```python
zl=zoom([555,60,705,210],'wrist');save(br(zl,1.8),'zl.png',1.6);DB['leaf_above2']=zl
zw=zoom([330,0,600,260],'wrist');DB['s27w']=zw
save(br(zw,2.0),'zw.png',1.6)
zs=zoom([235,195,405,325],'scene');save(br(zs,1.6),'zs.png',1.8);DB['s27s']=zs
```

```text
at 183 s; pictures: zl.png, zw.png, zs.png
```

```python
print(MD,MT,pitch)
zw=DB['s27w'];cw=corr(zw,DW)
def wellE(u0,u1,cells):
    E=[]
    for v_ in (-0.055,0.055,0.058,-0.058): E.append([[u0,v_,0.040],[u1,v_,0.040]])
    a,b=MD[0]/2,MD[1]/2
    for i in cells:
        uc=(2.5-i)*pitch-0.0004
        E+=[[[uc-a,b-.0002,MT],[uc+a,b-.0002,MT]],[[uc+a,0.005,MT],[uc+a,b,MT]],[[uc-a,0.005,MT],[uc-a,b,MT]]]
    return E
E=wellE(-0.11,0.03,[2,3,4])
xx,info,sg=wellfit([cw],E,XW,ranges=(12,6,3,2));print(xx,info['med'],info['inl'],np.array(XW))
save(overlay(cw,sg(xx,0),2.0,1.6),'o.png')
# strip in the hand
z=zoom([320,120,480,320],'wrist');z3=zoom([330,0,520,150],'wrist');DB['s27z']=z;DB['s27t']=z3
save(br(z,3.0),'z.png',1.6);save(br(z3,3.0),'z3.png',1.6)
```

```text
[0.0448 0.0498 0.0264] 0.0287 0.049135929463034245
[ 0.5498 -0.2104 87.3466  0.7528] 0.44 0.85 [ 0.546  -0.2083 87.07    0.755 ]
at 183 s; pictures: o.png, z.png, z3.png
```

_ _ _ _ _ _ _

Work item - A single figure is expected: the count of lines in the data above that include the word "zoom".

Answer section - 4